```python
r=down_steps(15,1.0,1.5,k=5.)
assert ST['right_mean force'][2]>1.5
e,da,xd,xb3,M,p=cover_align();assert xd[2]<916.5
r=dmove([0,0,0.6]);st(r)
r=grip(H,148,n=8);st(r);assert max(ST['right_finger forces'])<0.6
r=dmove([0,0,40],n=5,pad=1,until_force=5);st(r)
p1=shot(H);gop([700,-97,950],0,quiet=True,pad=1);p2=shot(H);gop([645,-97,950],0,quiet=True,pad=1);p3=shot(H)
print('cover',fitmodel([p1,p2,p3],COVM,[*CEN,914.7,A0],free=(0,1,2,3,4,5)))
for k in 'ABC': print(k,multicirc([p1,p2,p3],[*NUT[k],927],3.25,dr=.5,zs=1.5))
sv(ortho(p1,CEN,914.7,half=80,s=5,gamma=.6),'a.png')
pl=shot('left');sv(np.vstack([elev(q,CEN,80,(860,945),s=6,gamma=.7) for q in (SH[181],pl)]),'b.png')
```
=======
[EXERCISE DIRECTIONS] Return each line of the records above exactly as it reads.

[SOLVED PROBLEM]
```python
r=down_steps(15,1.0,1.5,k=5.)
assert ST['right_mean force'][2]>1.5
e,da,xd,xb3,M,p=cover_align();assert xd[2]<916.5
r=dmove([0,0,0.6]);st(r)
r=grip(H,148,n=8);st(r);assert max(ST['right_finger forces'])<0.6
r=dmove([0,0,40],n=5,pad=1,until_force=5);st(r)
p1=shot(H);gop([700,-97,950],0,quiet=True,pad=1);p2=shot(H);gop([645,-97,950],0,quiet=True,pad=1);p3=shot(H)
print('cover',fitmodel([p1,p2,p3],COVM,[*CEN,914.7,A0],free=(0,1,2,3,4,5)))
for k in 'ABC': print(k,multicirc([p1,p2,p3],[*NUT[k],927],3.25,dr=.5,zs=1.5))
sv(ortho(p1,CEN,914.7,half=80,s=5,gamma=.6),'a.png')
pl=shot('left');sv(np.vstack([elev(q,CEN,80,(860,945),s=6,gamma=.7) for q in (SH[181],pl)]),'b.png')
```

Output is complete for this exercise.